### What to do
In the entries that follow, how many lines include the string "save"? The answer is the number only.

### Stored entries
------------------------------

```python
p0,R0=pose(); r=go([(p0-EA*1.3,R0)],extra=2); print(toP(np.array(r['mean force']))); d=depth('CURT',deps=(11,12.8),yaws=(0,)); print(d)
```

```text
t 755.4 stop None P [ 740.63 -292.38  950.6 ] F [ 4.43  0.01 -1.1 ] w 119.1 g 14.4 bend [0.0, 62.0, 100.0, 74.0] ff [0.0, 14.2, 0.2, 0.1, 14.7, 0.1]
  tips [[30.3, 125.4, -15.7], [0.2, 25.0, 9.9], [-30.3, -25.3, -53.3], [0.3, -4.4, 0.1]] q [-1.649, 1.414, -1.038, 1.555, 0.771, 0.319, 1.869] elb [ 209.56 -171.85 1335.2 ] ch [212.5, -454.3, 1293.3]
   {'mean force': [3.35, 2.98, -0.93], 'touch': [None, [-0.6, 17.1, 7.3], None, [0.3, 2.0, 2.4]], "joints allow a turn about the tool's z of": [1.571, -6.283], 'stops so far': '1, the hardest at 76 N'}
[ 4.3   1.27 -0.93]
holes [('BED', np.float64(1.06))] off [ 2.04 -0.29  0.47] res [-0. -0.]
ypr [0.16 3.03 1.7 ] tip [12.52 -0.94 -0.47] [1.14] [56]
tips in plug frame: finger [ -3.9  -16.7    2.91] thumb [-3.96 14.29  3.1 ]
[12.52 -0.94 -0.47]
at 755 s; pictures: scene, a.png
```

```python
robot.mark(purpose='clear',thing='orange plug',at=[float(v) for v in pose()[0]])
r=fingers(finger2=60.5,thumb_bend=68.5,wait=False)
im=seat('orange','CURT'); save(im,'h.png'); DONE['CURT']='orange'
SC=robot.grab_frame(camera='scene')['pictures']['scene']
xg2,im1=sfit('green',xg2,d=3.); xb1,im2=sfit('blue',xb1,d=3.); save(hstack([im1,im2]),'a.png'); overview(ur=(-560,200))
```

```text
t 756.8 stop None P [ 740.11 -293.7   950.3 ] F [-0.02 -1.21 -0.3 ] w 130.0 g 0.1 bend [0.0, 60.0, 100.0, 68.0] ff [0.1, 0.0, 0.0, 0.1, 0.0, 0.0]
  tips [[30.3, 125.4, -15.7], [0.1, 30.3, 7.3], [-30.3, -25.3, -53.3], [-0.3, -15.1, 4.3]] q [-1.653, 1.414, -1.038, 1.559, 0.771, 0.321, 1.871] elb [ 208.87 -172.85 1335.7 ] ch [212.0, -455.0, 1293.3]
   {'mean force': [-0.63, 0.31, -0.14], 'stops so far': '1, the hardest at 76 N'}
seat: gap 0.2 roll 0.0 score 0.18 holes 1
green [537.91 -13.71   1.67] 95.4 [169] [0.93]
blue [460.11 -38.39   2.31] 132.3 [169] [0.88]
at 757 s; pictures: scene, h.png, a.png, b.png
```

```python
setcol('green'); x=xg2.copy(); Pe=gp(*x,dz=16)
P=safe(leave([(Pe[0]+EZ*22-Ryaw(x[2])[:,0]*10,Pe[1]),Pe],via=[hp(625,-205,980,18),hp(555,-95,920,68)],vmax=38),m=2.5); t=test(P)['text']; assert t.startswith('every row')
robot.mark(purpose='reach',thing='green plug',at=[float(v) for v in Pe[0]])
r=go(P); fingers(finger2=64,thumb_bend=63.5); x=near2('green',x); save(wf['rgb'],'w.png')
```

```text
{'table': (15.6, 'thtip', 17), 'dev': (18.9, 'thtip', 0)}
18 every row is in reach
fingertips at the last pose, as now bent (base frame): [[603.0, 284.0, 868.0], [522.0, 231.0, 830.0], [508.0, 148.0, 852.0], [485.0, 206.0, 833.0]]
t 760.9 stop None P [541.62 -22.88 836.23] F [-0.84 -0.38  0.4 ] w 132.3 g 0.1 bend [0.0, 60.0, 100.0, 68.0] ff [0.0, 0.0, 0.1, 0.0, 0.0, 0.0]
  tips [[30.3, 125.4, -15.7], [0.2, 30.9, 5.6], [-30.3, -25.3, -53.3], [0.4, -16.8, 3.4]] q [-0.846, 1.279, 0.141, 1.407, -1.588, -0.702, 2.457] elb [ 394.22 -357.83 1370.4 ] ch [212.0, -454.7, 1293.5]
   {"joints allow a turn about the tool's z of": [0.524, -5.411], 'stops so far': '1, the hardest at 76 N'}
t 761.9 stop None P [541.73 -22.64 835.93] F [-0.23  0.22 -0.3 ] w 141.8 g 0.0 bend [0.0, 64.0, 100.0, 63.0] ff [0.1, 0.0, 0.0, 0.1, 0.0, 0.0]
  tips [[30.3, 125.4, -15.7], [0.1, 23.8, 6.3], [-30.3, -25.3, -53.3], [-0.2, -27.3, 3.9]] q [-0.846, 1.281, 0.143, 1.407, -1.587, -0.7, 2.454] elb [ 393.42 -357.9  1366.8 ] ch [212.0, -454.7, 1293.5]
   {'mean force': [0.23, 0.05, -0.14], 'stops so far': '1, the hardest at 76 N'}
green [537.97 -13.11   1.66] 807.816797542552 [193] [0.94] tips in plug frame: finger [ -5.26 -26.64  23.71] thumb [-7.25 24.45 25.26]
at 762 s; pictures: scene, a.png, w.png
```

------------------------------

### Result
3